Homeland Security Acts on Cyber Workforce Recommendations

Department is assessing its talent and looking for ways to streamline hiring, among other steps.

The Homeland Security Department is working to implement 11 recommendations from an advisory council to better develop, recruit and retain sophisticated cybersecurity talent.

In a webinar on Thursday sponsored by Government Executive and Northrop Grumman, Dr. Doug Maughan, director of the cybersecurity division at DHS, said the department is moving forward on 11 recommendations released in October by the Homeland Security Advisory Council’s Task Force on Cyber Skills to effectively recruit, retain and train mission-critical cybersecurity professionals.

DHS is moving forward on defining cybersecurity roles and tasks, maintaining an authoritative list for these tasks and evaluating its talent inventory and ensuring that it has the current and future skills capacity to accomplish certain cyber tasks, Maughan said.

“As you can imagine in today’s cybersecurity environment, your skills can quickly become out of date if you don’t keep a training regimen for the future,” Maughan said.

As part of the second objective, DHS also has established a departmentwide organization to address the cyber skills shortage, and has been pairing that effort with the agency’s human capital office to help streamline the federal hiring process for cybersecurity talent.

“We obviously have a ways to go on that, but with cybersecurity and the attention it’s getting in our department and in the government in general, we are looking very deeply at a hiring processes that need to change,” he said.

DHS also is attempting to expand and change the pipeline of cyber professionals by working with community colleges, secondary schools and universities; organizing cybersecurity competitions; and working with the Veterans Administration to potentially train up veterans in the cybersecurity field, Maughan said.

Finally, the department is directing the majority of its direct hire authority in IT to hire 600 employees with mission-critical skills.

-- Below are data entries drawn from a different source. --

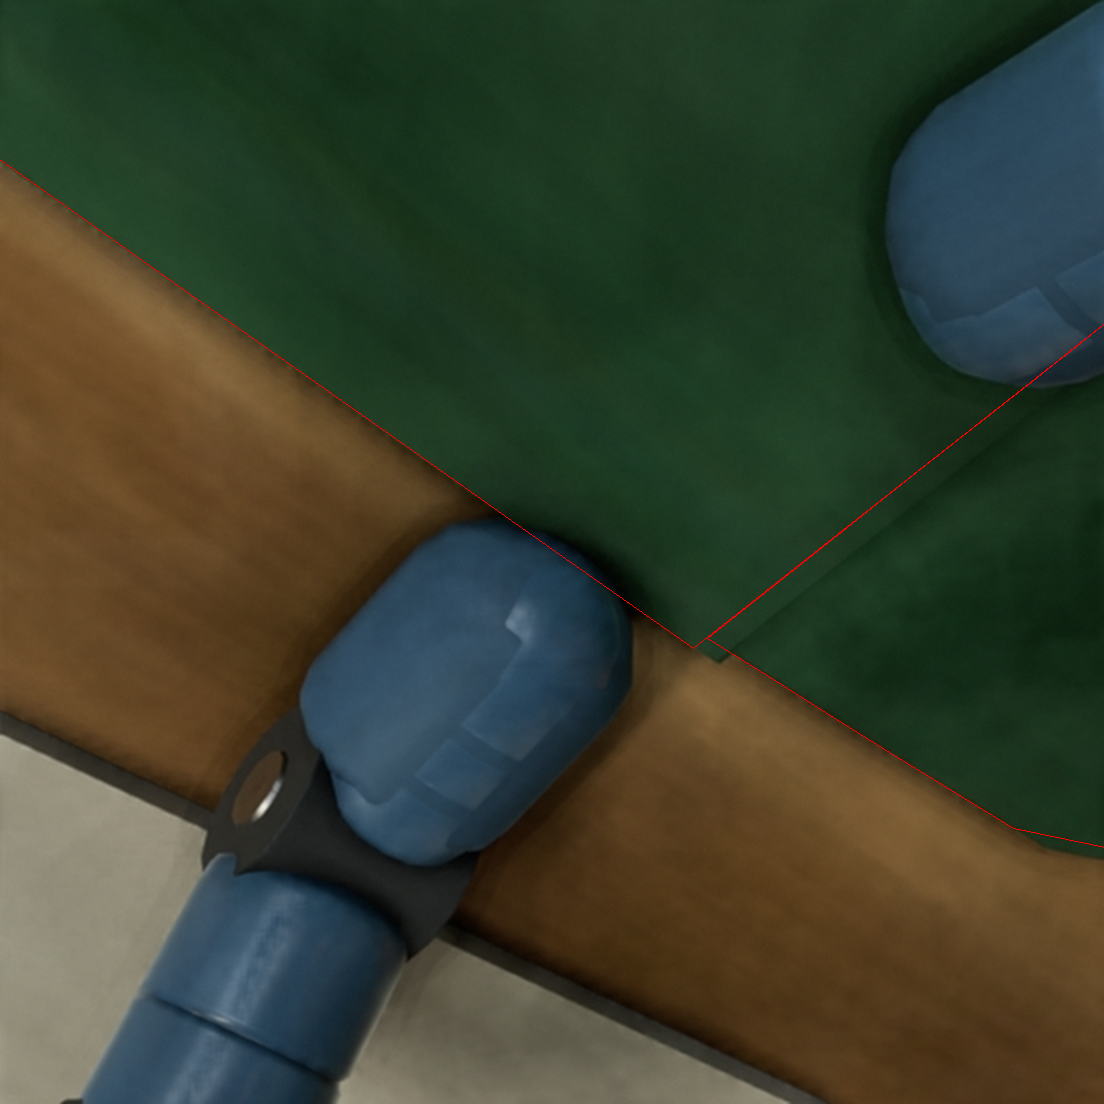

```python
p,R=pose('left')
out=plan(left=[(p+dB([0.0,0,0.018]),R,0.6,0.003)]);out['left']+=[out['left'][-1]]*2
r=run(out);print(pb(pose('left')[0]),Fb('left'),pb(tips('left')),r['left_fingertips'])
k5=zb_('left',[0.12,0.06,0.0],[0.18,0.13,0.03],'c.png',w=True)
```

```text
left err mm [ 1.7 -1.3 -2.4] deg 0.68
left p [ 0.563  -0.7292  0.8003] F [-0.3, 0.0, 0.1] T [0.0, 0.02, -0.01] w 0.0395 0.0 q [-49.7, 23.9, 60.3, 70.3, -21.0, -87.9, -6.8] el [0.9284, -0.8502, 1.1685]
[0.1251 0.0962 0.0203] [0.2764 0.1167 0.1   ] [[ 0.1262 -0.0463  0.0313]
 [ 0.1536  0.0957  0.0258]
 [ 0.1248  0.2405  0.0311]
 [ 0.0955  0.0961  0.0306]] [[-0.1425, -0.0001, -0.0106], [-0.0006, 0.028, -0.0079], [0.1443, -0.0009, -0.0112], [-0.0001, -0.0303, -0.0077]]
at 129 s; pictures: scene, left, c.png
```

It also is establishing a Cyber Reserve program that will allow it to tap retired DHS cybersecurity workers to help during “surge times,” Maughan added.

“What we have done is established a residency program with some of our operational organizations within the department,” Maughn said. “Our goal is to get the students into an operational environment where they can both learn and demonstrate operational skills, all aimed at trying to get them cybersecurity jobs in the future.”

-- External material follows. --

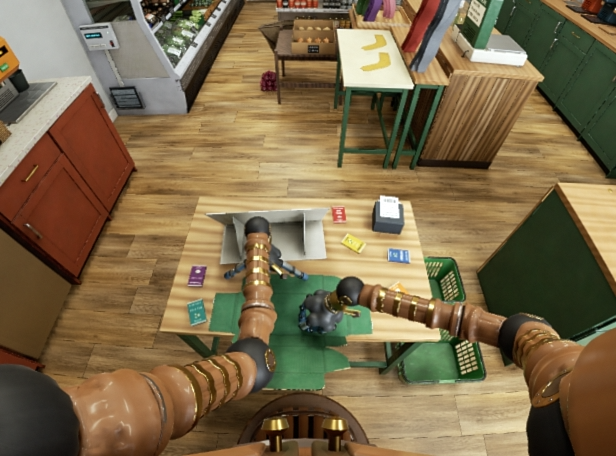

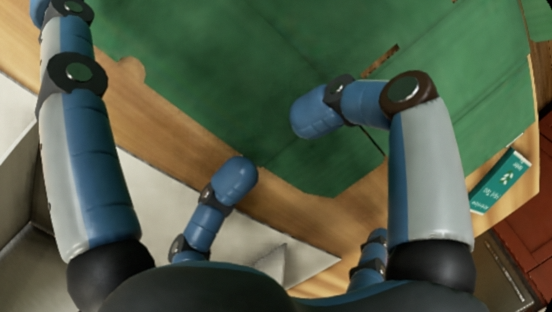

Tony Sager, former chief operating officer at NSA and director at the SANS Institute, said a key factor in attracting cyber talent is the government’s ability to demonstrate that these careers have upward growth potential. “Federal employees, especially those in technology areas, are proud to say they could make more money any day but are happy serving the country,” Sager said. “But most federal employees don’t believe the system is looking out for them.”

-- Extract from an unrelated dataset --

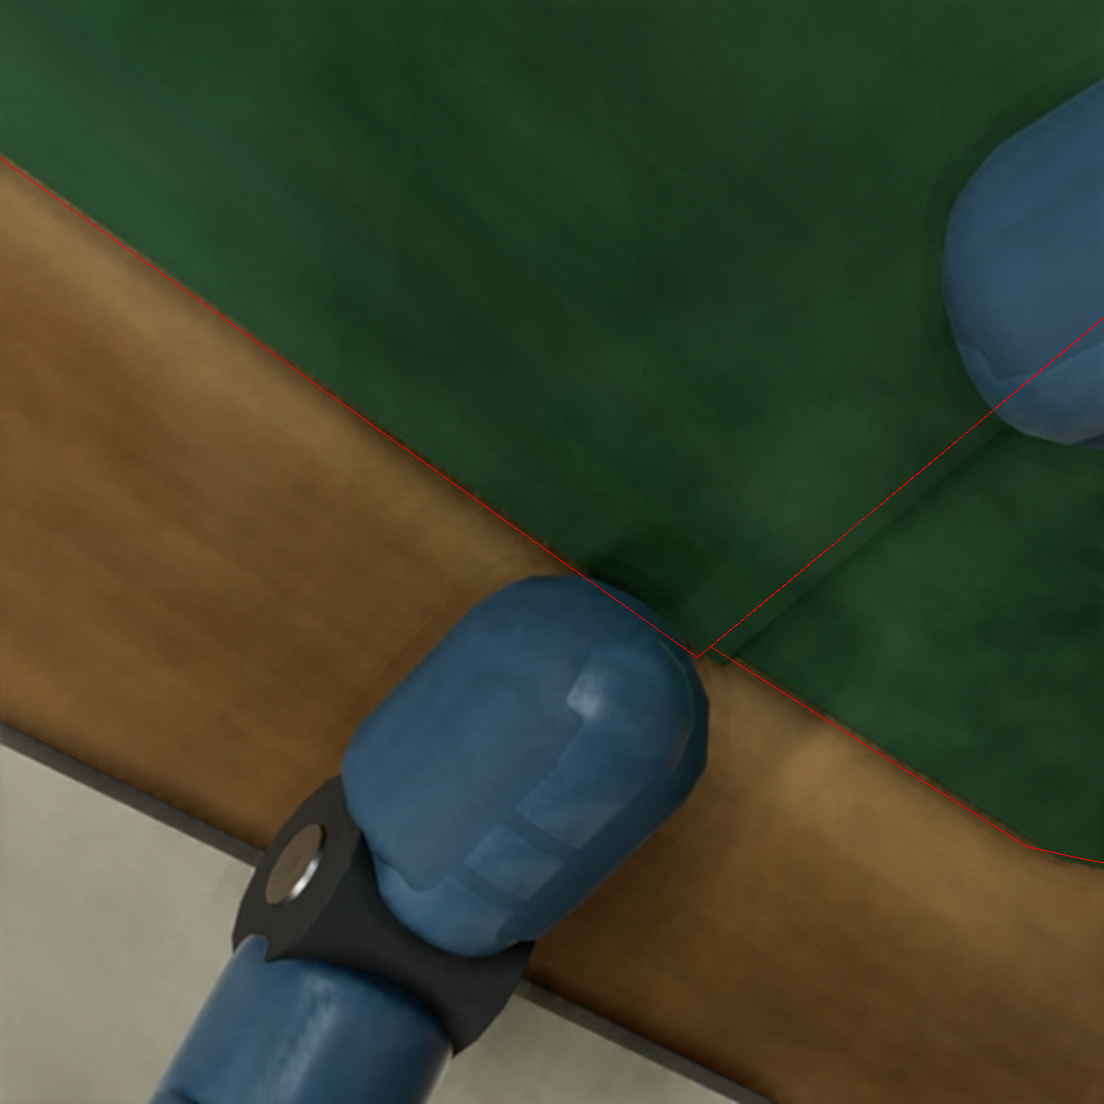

Sager also encouraged agencies, particularly in times of tight budgets, to figure out how they can scale their resources across government. Most agencies, for example, do not have the resources for a large intern program, but they may be able to partner with other agencies to share resources including cyber interns and staff, he said.

Managers also have to get over the mindset that they have better knowledge or stronger skills than their younger counterparts, Sager said. “The manager is no longer the all-knowing wizard who teaches the youngsters all of these great skills,” he said. “Now, these young guys have a lot more information on current technologies than I do.”